In recent years, Nestlé has revamped its product lineup to prioritize faster-growing and healthier options, such as ionized water through the acquisition of Essentia, the plant-based brand Sweet Earth, and Freshly, a fresh meal delivery service. Simultaneously, it has divested its U.S. ice cream and candy divisions for billions to finance this expansion. The launch of Rallies, marketed as an indulgent treat, indicates that the Switzerland-based CPG understands that consumers sometimes seek comfort snacks rather than healthier alternatives. Nestlé believes that a fresh, chilled product will entice consumers by offering a more appealing choice compared to the often lengthy and unrecognizable ingredient lists found in typical store bars.
“This is something they’re looking for in their indulgences, which they aren’t finding right now, leading them to either abstain from indulgence or revert to traditional options,” Darman explained. “Rallies aligns with Nestlé’s other acquisitions as we aim to connect with consumers who are more discerning about their choices. We want to allow them to enjoy a treat without guilt afterward.” According to data from The Hartman Group, 74% of consumers consider “treating oneself” their primary method of seeking a pick-me-up. While Nestlé doesn’t claim these new treats are healthy, it does market them as a better option, highlighting that they contain less added sugar than other nut butter chocolate candy brands.
The new indulgence taps into several current food trends. It features real chocolate and authentic peanut, almond, and cashew nut butters, and is positioned as a grab-and-go choice for consumers who snack more than ever. The requirement for the bombs to be chilled helps maintain their freshness and flavor.
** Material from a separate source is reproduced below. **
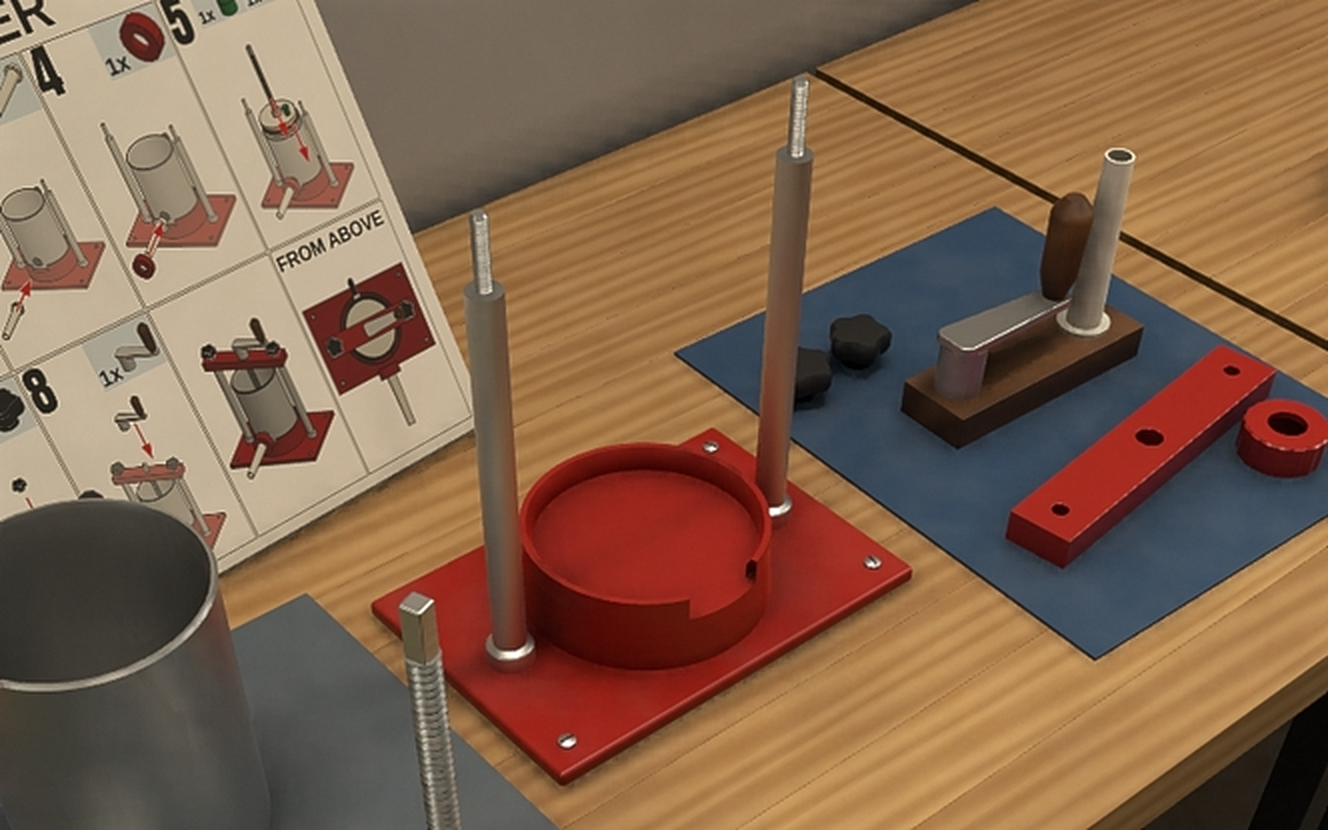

Mintel data referenced by snacking giant Mondelēz in 2019 revealed that the U.S. refrigerated snacks sector generated $20 billion annually, accounting for a third of the total snacking market. Healthier snacks, including nutrition bars, nut and fruit packs, yogurt, and hummus, made up around $7 billion of that figure. The potential for greater revenue has attracted several large CPGs to the refrigerated nut bar market. For instance, Kind introduced its first refrigerated nut butter protein bar in 2020, while Justin’s, owned by Hormel Foods, also launched Almond Butter Protein Bars that year. Additionally, in 2019, Mondelēz International acquired a majority stake in Perfect Snacks, known for its organic, non-GMO nut butter protein bars and bites.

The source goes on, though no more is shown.